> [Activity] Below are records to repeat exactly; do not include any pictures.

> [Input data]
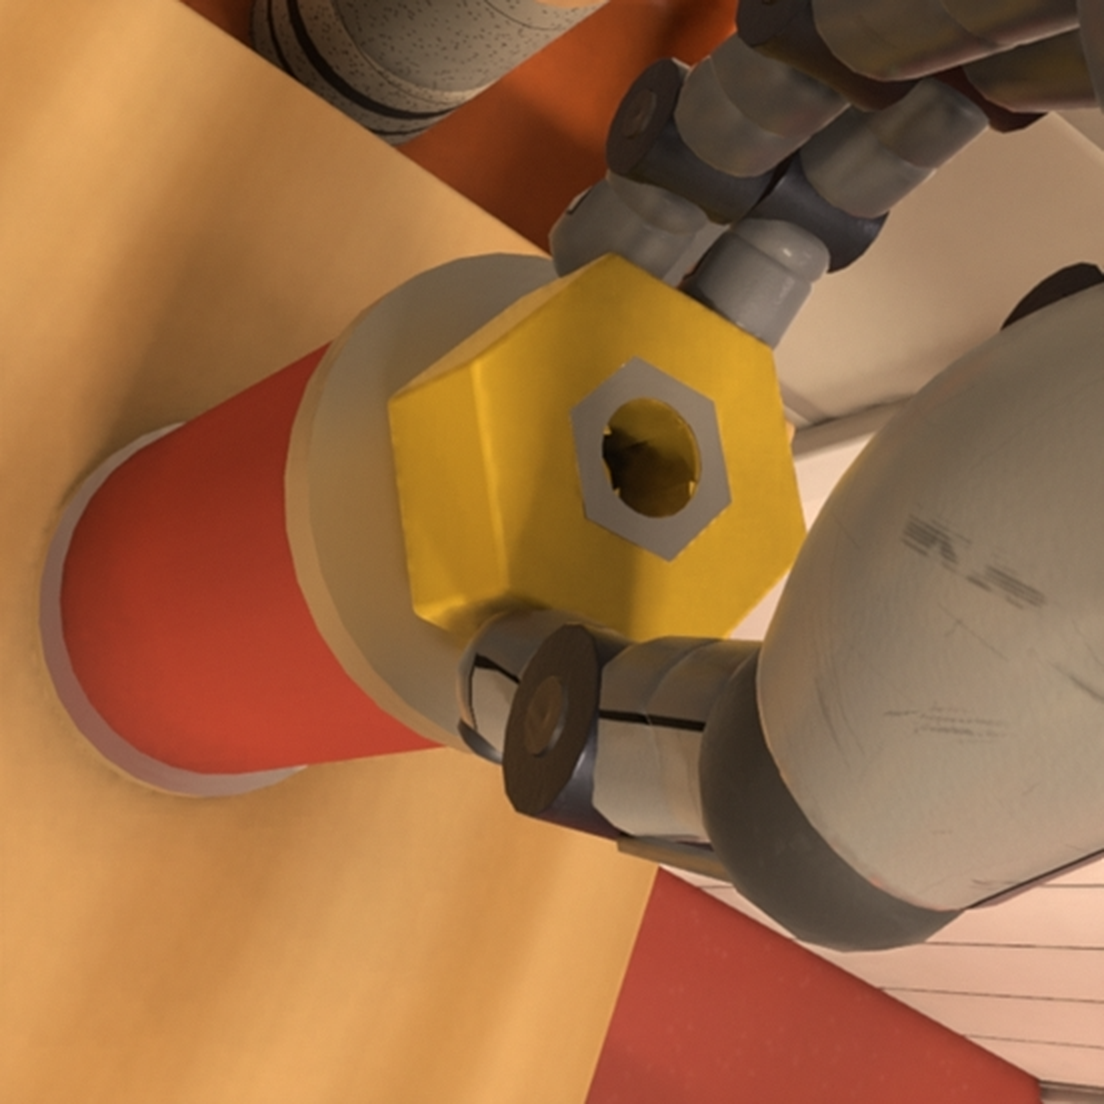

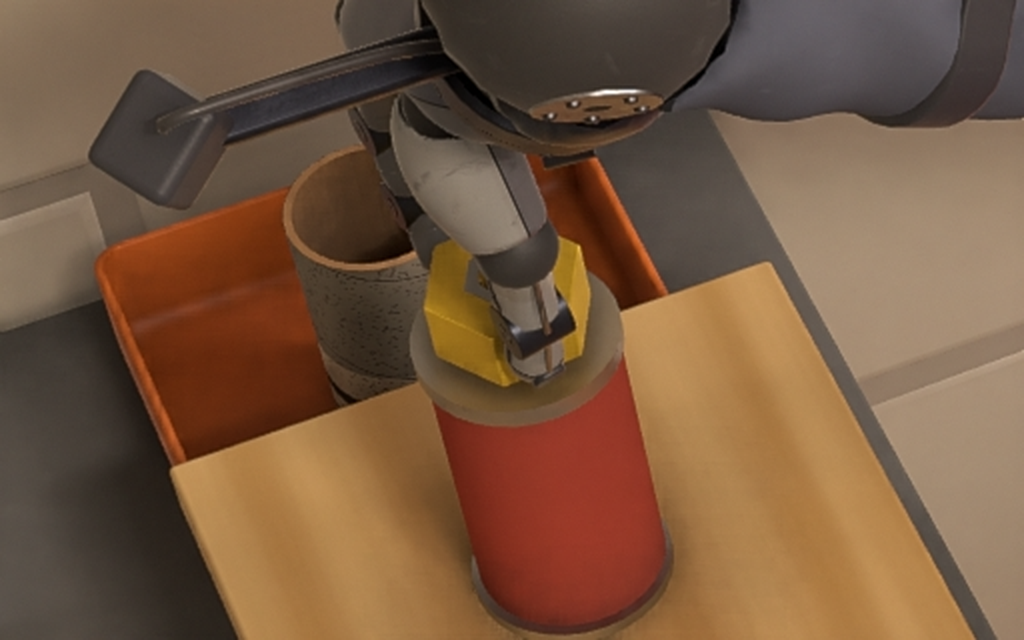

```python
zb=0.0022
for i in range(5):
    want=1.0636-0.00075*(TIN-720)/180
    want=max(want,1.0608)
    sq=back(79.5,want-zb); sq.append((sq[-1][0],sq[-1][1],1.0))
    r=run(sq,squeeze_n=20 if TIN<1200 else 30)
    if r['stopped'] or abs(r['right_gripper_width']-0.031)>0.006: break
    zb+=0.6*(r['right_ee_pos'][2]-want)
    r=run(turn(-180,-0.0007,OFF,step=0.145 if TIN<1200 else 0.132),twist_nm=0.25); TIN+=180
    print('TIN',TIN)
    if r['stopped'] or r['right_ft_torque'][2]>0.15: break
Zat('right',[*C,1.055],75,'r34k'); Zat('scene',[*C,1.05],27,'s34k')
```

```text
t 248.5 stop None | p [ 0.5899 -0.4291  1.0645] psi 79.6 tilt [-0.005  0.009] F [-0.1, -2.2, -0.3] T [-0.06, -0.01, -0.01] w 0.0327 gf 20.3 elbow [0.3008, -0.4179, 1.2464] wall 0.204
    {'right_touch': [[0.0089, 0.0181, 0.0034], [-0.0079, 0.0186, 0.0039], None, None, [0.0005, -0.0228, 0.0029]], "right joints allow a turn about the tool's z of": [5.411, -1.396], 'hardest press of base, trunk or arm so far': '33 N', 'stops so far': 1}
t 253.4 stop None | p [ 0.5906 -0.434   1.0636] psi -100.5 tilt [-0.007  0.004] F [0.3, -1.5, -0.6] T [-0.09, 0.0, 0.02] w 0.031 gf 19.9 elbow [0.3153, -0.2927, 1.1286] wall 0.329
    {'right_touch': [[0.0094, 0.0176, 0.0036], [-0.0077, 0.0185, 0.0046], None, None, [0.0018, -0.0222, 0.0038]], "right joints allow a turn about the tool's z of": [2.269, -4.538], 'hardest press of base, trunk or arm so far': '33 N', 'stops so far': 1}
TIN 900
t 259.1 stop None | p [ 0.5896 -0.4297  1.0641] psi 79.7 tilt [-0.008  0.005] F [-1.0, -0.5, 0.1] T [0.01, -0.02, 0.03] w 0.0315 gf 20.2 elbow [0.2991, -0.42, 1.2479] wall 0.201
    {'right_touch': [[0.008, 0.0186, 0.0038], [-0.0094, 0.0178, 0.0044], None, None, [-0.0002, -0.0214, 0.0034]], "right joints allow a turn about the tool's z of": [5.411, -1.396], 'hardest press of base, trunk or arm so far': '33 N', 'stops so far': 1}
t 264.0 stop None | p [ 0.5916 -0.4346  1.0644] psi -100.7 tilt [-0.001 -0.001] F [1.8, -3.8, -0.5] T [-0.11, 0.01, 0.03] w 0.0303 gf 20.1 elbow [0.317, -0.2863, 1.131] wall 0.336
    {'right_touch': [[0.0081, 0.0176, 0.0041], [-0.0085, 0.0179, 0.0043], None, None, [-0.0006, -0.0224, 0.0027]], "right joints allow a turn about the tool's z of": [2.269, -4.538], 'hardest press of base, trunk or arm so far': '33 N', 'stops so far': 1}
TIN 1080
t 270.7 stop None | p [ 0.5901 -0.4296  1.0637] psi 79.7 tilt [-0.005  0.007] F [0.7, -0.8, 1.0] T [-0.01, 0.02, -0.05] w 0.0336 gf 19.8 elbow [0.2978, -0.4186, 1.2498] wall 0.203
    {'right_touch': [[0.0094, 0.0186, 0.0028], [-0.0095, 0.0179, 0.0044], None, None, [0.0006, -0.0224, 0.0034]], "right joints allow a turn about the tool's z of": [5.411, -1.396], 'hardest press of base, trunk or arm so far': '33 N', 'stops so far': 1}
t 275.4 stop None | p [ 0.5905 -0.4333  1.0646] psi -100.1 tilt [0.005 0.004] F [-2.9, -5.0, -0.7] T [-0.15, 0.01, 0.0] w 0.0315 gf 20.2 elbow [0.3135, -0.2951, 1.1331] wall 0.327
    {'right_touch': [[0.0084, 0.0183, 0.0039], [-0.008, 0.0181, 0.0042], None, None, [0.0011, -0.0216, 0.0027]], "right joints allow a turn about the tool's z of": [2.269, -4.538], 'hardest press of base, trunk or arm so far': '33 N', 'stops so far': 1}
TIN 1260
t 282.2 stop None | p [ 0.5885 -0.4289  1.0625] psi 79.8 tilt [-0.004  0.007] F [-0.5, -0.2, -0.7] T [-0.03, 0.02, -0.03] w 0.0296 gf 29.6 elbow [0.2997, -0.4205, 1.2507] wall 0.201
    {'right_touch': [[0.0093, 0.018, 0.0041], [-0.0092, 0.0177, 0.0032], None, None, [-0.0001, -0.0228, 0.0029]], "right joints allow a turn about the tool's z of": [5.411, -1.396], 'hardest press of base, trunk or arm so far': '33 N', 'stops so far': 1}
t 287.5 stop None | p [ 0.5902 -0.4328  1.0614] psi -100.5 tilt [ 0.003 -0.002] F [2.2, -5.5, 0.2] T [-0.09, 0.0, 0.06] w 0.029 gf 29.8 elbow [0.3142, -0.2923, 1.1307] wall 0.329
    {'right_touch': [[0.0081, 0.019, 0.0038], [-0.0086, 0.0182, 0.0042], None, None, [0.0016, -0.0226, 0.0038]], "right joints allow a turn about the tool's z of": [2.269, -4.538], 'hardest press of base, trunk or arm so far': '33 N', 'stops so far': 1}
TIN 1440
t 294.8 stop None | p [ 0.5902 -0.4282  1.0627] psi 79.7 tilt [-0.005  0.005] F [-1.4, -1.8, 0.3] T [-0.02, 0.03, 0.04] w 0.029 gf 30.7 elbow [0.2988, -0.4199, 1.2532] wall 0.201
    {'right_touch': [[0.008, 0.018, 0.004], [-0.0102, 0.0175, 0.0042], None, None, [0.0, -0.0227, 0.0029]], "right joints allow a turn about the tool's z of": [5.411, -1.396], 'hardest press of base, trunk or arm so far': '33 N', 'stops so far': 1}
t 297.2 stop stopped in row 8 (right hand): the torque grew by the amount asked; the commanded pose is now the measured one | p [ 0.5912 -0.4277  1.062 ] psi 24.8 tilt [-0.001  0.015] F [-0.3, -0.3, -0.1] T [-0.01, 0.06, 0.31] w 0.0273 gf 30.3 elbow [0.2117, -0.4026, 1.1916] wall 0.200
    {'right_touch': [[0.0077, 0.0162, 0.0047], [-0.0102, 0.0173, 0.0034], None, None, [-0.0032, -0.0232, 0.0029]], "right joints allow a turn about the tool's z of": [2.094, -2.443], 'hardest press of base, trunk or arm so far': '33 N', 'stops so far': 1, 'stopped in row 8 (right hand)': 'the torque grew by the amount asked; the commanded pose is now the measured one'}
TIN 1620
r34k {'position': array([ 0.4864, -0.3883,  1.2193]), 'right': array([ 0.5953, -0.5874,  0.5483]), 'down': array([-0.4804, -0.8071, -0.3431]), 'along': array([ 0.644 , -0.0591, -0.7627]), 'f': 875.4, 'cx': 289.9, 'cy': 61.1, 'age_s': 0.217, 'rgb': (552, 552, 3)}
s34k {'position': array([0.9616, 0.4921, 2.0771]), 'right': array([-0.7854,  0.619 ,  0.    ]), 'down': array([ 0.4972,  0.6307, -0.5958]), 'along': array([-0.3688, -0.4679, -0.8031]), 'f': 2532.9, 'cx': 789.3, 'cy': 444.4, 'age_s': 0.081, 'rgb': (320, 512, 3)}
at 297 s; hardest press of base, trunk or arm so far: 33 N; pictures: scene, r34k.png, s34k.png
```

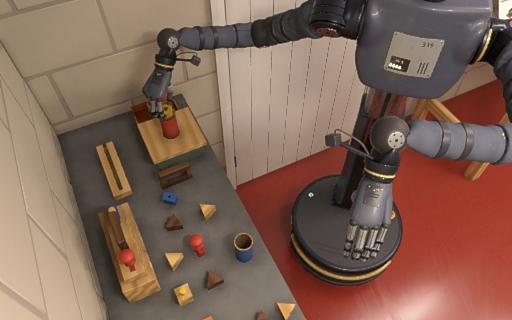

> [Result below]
```python
zb=0.0022
for i in range(5):
    want=1.0636-0.00075*(TIN-720)/180
    want=max(want,1.0608)
    sq=back(79.5,want-zb); sq.append((sq[-1][0],sq[-1][1],1.0))
    r=run(sq,squeeze_n=20 if TIN<1200 else 30)
    if r['stopped'] or abs(r['right_gripper_width']-0.031)>0.006: break
    zb+=0.6*(r['right_ee_pos'][2]-want)
    r=run(turn(-180,-0.0007,OFF,step=0.145 if TIN<1200 else 0.132),twist_nm=0.25); TIN+=180
    print('TIN',TIN)
    if r['stopped'] or r['right_ft_torque'][2]>0.15: break
Zat('right',[*C,1.055],75,'r34k'); Zat('scene',[*C,1.05],27,'s34k')
```

```text
t 248.5 stop None | p [ 0.5899 -0.4291  1.0645] psi 79.6 tilt [-0.005  0.009] F [-0.1, -2.2, -0.3] T [-0.06, -0.01, -0.01] w 0.0327 gf 20.3 elbow [0.3008, -0.4179, 1.2464] wall 0.204
    {'right_touch': [[0.0089, 0.0181, 0.0034], [-0.0079, 0.0186, 0.0039], None, None, [0.0005, -0.0228, 0.0029]], "right joints allow a turn about the tool's z of": [5.411, -1.396], 'hardest press of base, trunk or arm so far': '33 N', 'stops so far': 1}
t 253.4 stop None | p [ 0.5906 -0.434   1.0636] psi -100.5 tilt [-0.007  0.004] F [0.3, -1.5, -0.6] T [-0.09, 0.0, 0.02] w 0.031 gf 19.9 elbow [0.3153, -0.2927, 1.1286] wall 0.329
    {'right_touch': [[0.0094, 0.0176, 0.0036], [-0.0077, 0.0185, 0.0046], None, None, [0.0018, -0.0222, 0.0038]], "right joints allow a turn about the tool's z of": [2.269, -4.538], 'hardest press of base, trunk or arm so far': '33 N', 'stops so far': 1}
TIN 900
t 259.1 stop None | p [ 0.5896 -0.4297  1.0641] psi 79.7 tilt [-0.008  0.005] F [-1.0, -0.5, 0.1] T [0.01, -0.02, 0.03] w 0.0315 gf 20.2 elbow [0.2991, -0.42, 1.2479] wall 0.201
    {'right_touch': [[0.008, 0.0186, 0.0038], [-0.0094, 0.0178, 0.0044], None, None, [-0.0002, -0.0214, 0.0034]], "right joints allow a turn about the tool's z of": [5.411, -1.396], 'hardest press of base, trunk or arm so far': '33 N', 'stops so far': 1}
t 264.0 stop None | p [ 0.5916 -0.4346  1.0644] psi -100.7 tilt [-0.001 -0.001] F [1.8, -3.8, -0.5] T [-0.11, 0.01, 0.03] w 0.0303 gf 20.1 elbow [0.317, -0.2863, 1.131] wall 0.336
    {'right_touch': [[0.0081, 0.0176, 0.0041], [-0.0085, 0.0179, 0.0043], None, None, [-0.0006, -0.0224, 0.0027]], "right joints allow a turn about the tool's z of": [2.269, -4.538], 'hardest press of base, trunk or arm so far': '33 N', 'stops so far': 1}
TIN 1080
t 270.7 stop None | p [ 0.5901 -0.4296  1.0637] psi 79.7 tilt [-0.005  0.007] F [0.7, -0.8, 1.0] T [-0.01, 0.02, -0.05] w 0.0336 gf 19.8 elbow [0.2978, -0.4186, 1.2498] wall 0.203
    {'right_touch': [[0.0094, 0.0186, 0.0028], [-0.0095, 0.0179, 0.0044], None, None, [0.0006, -0.0224, 0.0034]], "right joints allow a turn about the tool's z of": [5.411, -1.396], 'hardest press of base, trunk or arm so far': '33 N', 'stops so far': 1}
t 275.4 stop None | p [ 0.5905 -0.4333  1.0646] psi -100.1 tilt [0.005 0.004] F [-2.9, -5.0, -0.7] T [-0.15, 0.01, 0.0] w 0.0315 gf 20.2 elbow [0.3135, -0.2951, 1.1331] wall 0.327
    {'right_touch': [[0.0084, 0.0183, 0.0039], [-0.008, 0.0181, 0.0042], None, None, [0.0011, -0.0216, 0.0027]], "right joints allow a turn about the tool's z of": [2.269, -4.538], 'hardest press of base, trunk or arm so far': '33 N', 'stops so far': 1}
TIN 1260
t 282.2 stop None | p [ 0.5885 -0.4289  1.0625] psi 79.8 tilt [-0.004  0.007] F [-0.5, -0.2, -0.7] T [-0.03, 0.02, -0.03] w 0.0296 gf 29.6 elbow [0.2997, -0.4205, 1.2507] wall 0.201
    {'right_touch': [[0.0093, 0.018, 0.0041], [-0.0092, 0.0177, 0.0032], None, None, [-0.0001, -0.0228, 0.0029]], "right joints allow a turn about the tool's z of": [5.411, -1.396], 'hardest press of base, trunk or arm so far': '33 N', 'stops so far': 1}
t 287.5 stop None | p [ 0.5902 -0.4328  1.0614] psi -100.5 tilt [ 0.003 -0.002] F [2.2, -5.5, 0.2] T [-0.09, 0.0, 0.06] w 0.029 gf 29.8 elbow [0.3142, -0.2923, 1.1307] wall 0.329
    {'right_touch': [[0.0081, 0.019, 0.0038], [-0.0086, 0.0182, 0.0042], None, None, [0.0016, -0.0226, 0.0038]], "right joints allow a turn about the tool's z of": [2.269, -4.538], 'hardest press of base, trunk or arm so far': '33 N', 'stops so far': 1}
TIN 1440
t 294.8 stop None | p [ 0.5902 -0.4282  1.0627] psi 79.7 tilt [-0.005  0.005] F [-1.4, -1.8, 0.3] T [-0.02, 0.03, 0.04] w 0.029 gf 30.7 elbow [0.2988, -0.4199, 1.2532] wall 0.201
    {'right_touch': [[0.008, 0.018, 0.004], [-0.0102, 0.0175, 0.0042], None, None, [0.0, -0.0227, 0.0029]], "right joints allow a turn about the tool's z of": [5.411, -1.396], 'hardest press of base, trunk or arm so far': '33 N', 'stops so far': 1}
t 297.2 stop stopped in row 8 (right hand): the torque grew by the amount asked; the commanded pose is now the measured one | p [ 0.5912 -0.4277  1.062 ] psi 24.8 tilt [-0.001  0.015] F [-0.3, -0.3, -0.1] T [-0.01, 0.06, 0.31] w 0.0273 gf 30.3 elbow [0.2117, -0.4026, 1.1916] wall 0.200
    {'right_touch': [[0.0077, 0.0162, 0.0047], [-0.0102, 0.0173, 0.0034], None, None, [-0.0032, -0.0232, 0.0029]], "right joints allow a turn about the tool's z of": [2.094, -2.443], 'hardest press of base, trunk or arm so far': '33 N', 'stops so far': 1, 'stopped in row 8 (right hand)': 'the torque grew by the amount asked; the commanded pose is now the measured one'}
TIN 1620
r34k {'position': array([ 0.4864, -0.3883,  1.2193]), 'right': array([ 0.5953, -0.5874,  0.5483]), 'down': array([-0.4804, -0.8071, -0.3431]), 'along': array([ 0.644 , -0.0591, -0.7627]), 'f': 875.4, 'cx': 289.9, 'cy': 61.1, 'age_s': 0.217, 'rgb': (552, 552, 3)}
s34k {'position': array([0.9616, 0.4921, 2.0771]), 'right': array([-0.7854,  0.619 ,  0.    ]), 'down': array([ 0.4972,  0.6307, -0.5958]), 'along': array([-0.3688, -0.4679, -0.8031]), 'f': 2532.9, 'cx': 789.3, 'cy': 444.4, 'age_s': 0.081, 'rgb': (320, 512, 3)}
at 297 s; hardest press of base, trunk or arm so far: 33 N; pictures: scene, r34k.png, s34k.png
```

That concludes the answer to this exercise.